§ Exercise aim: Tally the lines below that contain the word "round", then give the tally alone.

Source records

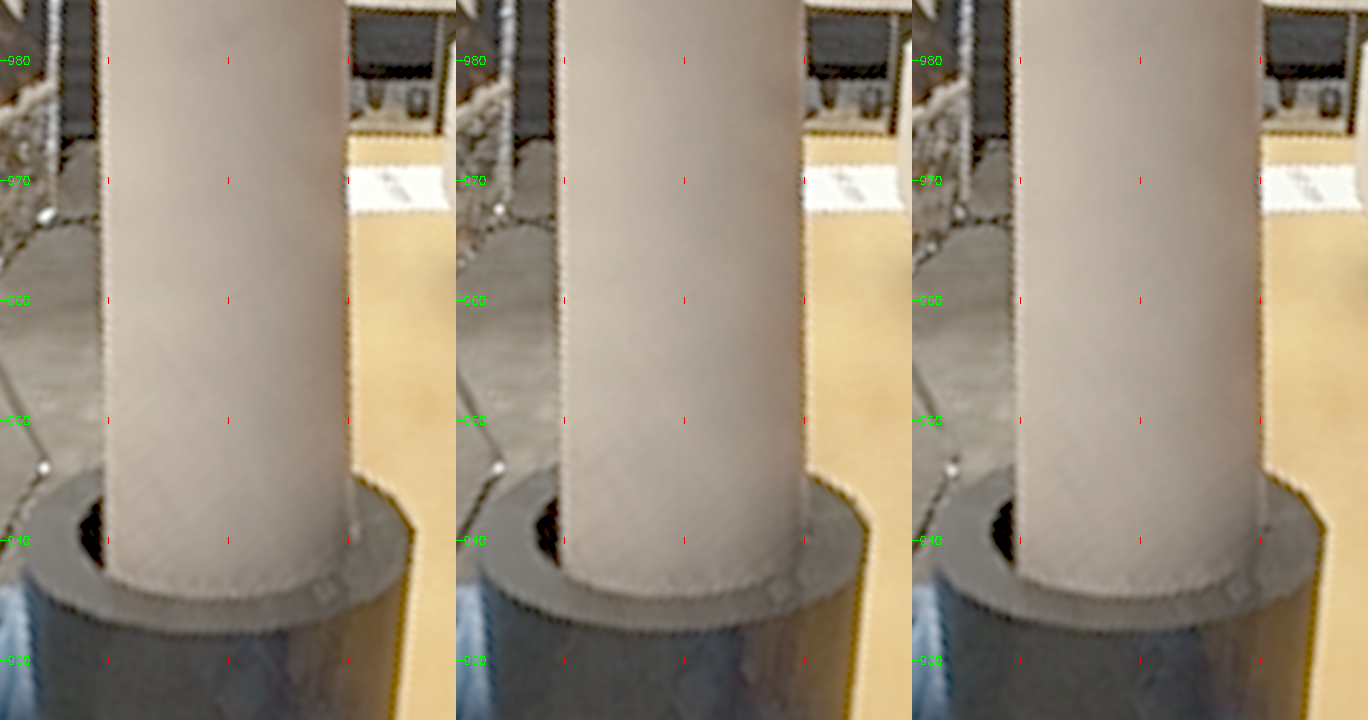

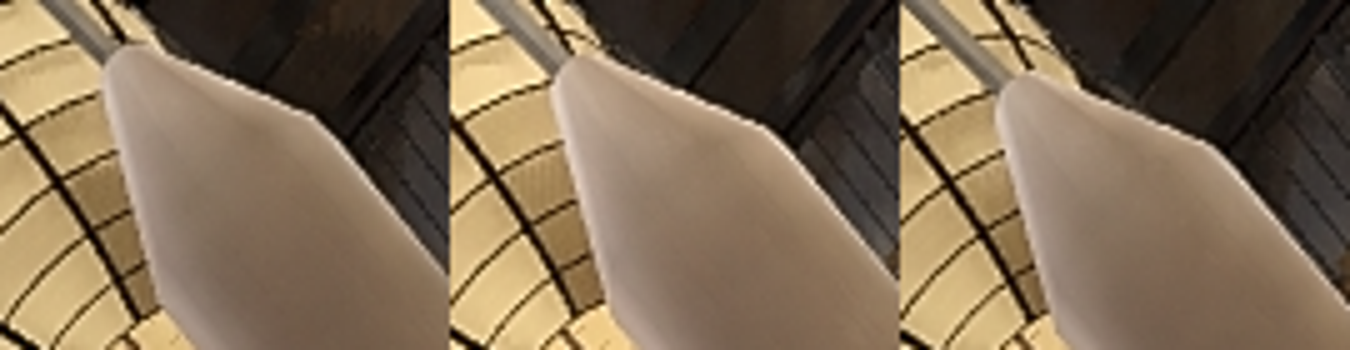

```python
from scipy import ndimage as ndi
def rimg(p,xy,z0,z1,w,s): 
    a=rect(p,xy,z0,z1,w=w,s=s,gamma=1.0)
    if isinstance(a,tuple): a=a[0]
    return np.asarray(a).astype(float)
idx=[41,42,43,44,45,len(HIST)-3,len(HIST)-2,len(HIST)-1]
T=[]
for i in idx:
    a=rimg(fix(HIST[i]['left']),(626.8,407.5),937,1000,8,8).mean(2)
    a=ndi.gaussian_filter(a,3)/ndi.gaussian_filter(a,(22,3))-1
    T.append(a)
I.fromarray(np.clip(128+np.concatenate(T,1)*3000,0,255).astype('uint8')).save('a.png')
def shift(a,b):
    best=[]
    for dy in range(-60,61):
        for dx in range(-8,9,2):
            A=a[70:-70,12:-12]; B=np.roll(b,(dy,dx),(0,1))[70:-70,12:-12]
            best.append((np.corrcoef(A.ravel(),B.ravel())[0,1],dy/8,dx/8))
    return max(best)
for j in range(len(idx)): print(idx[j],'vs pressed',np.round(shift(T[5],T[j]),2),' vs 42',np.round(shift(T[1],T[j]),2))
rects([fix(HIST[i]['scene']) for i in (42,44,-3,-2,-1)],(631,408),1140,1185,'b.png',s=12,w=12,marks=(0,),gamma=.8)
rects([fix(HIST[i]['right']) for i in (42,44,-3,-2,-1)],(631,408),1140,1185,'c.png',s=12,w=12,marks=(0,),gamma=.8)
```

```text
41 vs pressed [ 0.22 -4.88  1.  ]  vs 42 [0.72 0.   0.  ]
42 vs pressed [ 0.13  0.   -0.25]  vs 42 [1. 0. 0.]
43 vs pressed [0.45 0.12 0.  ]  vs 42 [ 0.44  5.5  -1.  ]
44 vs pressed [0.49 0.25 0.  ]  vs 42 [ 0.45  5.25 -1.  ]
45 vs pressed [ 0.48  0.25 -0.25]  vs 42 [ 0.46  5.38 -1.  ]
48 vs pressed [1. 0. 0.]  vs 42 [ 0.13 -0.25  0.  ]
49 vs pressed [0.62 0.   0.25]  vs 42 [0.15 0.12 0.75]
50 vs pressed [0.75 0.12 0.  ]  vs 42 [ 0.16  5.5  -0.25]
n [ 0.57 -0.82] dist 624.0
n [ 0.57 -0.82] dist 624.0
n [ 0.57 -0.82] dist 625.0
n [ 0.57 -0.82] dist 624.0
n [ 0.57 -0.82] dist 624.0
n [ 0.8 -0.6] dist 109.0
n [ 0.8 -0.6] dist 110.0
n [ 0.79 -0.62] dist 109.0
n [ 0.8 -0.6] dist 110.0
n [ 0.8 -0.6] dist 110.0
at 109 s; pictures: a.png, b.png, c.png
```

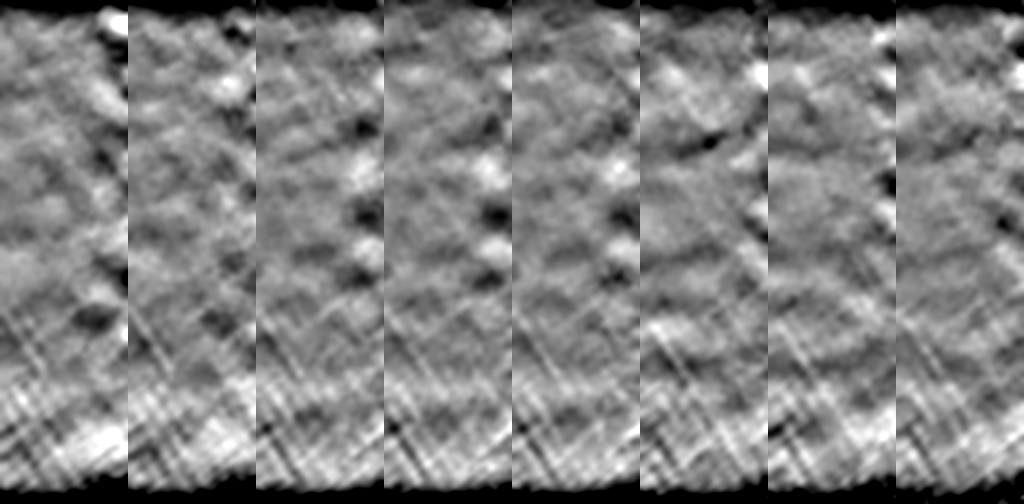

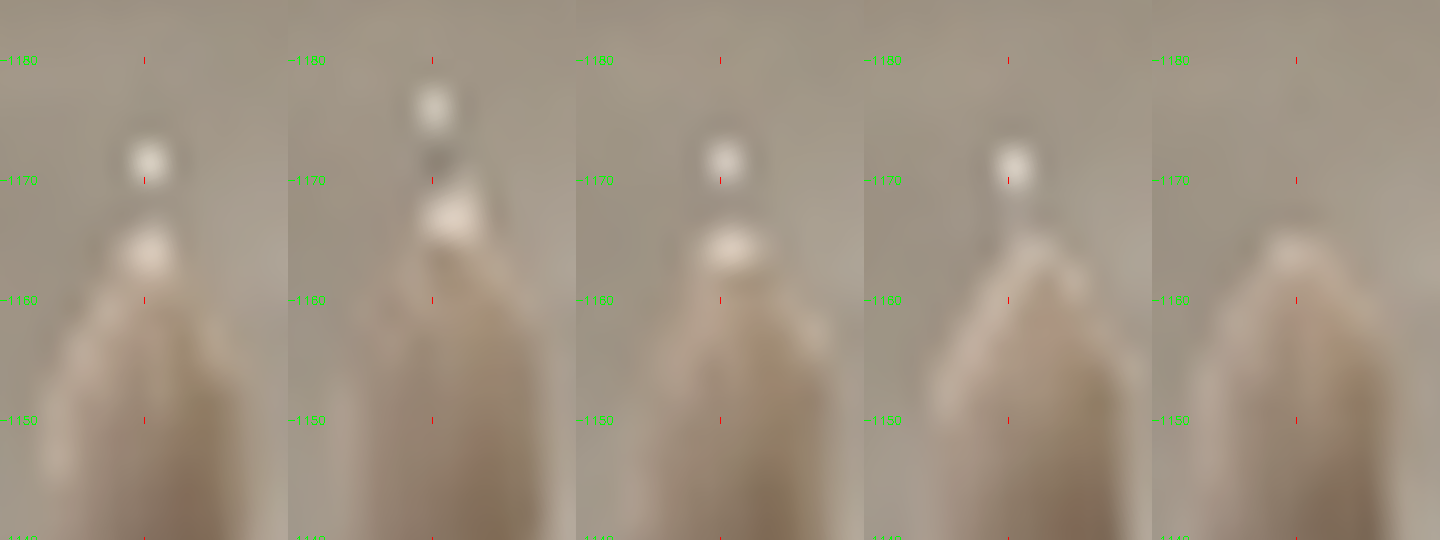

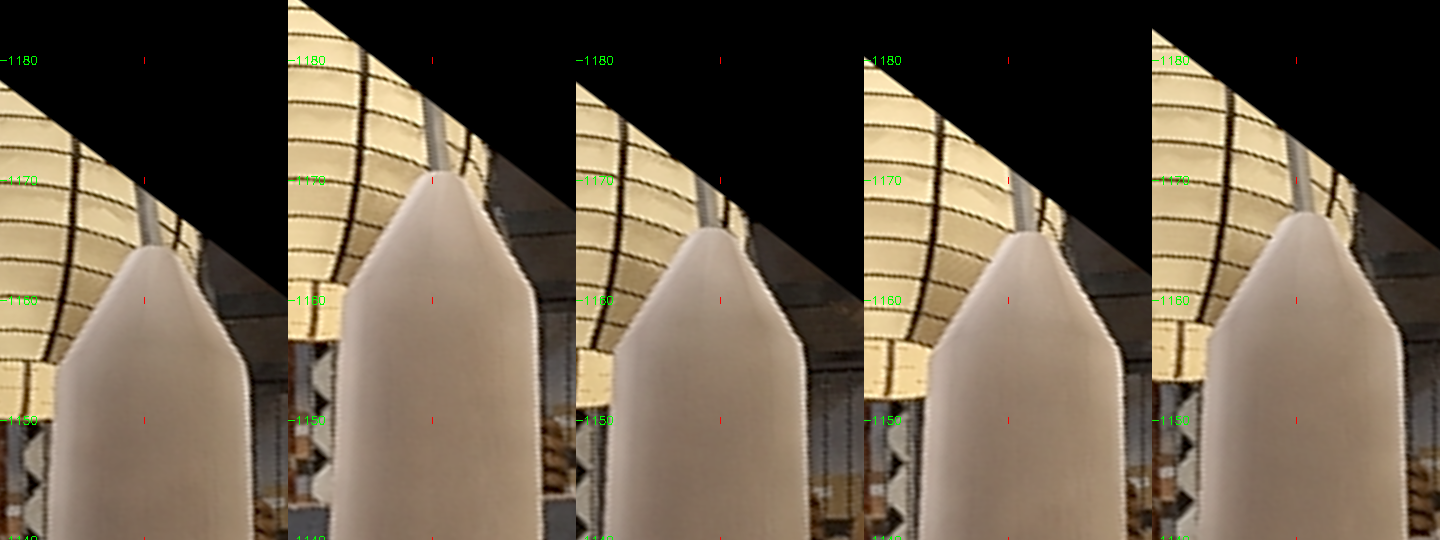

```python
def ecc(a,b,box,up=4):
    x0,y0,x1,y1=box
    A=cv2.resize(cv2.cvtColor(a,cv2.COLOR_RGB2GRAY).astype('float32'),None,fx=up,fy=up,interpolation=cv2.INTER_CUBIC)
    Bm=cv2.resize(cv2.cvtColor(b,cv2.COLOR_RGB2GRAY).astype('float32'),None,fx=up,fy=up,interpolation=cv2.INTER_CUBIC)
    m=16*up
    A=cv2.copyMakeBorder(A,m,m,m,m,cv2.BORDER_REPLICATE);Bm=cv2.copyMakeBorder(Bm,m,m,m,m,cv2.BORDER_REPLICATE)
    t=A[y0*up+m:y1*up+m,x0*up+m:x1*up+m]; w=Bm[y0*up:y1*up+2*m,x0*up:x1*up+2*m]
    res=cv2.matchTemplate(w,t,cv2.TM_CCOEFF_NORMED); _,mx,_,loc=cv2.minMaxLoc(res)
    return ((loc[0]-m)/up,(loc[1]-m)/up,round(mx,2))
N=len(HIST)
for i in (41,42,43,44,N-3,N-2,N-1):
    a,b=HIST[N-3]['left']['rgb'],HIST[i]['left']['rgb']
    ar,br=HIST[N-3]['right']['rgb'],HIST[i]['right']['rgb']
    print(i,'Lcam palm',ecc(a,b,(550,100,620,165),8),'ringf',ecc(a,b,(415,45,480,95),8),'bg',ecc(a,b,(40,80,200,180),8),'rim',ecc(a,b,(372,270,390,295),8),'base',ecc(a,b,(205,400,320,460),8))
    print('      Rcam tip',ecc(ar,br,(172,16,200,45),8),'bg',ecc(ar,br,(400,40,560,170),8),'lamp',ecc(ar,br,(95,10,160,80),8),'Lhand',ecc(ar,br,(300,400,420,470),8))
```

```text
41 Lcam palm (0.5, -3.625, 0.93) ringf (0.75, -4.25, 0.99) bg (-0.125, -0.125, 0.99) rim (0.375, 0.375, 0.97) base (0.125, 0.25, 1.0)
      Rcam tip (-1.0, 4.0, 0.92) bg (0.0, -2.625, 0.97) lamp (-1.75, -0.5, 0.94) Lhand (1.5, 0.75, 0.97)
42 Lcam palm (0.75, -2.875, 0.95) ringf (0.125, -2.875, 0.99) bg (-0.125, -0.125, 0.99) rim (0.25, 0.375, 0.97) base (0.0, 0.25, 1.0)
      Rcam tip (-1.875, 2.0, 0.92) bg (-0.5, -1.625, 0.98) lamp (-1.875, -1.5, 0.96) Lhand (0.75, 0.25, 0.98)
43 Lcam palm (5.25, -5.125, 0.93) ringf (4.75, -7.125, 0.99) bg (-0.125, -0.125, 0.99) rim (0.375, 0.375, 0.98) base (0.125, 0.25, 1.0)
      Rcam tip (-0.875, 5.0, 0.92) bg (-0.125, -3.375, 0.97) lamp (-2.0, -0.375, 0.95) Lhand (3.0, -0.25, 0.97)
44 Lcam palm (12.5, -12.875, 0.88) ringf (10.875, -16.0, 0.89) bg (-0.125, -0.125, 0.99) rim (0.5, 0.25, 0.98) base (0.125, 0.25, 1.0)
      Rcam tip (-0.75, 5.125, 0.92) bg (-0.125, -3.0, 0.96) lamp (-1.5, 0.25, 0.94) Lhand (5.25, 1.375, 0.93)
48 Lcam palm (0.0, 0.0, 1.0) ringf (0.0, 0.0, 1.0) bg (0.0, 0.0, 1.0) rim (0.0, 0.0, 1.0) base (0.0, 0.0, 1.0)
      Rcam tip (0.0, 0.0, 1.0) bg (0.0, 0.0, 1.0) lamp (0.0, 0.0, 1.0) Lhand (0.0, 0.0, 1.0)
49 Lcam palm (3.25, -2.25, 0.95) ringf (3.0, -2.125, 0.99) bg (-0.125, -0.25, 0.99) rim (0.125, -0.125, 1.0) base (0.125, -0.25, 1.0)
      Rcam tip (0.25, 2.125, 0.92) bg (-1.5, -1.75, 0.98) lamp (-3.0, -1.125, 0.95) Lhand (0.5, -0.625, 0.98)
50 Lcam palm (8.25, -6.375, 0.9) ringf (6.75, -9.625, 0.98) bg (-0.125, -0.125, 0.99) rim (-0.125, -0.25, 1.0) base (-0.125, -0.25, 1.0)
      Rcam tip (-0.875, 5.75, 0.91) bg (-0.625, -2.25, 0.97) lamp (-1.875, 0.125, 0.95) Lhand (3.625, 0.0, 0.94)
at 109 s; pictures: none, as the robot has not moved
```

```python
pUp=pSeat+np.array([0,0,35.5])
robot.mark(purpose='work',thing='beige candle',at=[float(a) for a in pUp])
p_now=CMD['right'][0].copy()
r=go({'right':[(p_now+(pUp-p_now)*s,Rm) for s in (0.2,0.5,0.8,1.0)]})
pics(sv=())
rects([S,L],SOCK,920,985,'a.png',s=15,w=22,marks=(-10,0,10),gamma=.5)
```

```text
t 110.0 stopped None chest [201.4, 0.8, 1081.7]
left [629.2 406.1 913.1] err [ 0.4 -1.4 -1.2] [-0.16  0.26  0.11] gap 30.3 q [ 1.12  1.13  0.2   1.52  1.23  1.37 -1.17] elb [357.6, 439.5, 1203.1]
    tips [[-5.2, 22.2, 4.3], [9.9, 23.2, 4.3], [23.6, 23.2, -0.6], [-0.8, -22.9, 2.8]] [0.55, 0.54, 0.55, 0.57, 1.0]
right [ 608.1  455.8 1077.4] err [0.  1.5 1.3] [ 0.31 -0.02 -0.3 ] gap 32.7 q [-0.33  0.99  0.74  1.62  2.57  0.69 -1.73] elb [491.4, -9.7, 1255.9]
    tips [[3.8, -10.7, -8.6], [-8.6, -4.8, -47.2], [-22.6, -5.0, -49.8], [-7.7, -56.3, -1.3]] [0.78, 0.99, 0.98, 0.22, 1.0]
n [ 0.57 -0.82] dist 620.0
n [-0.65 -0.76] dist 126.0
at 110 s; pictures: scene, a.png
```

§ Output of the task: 2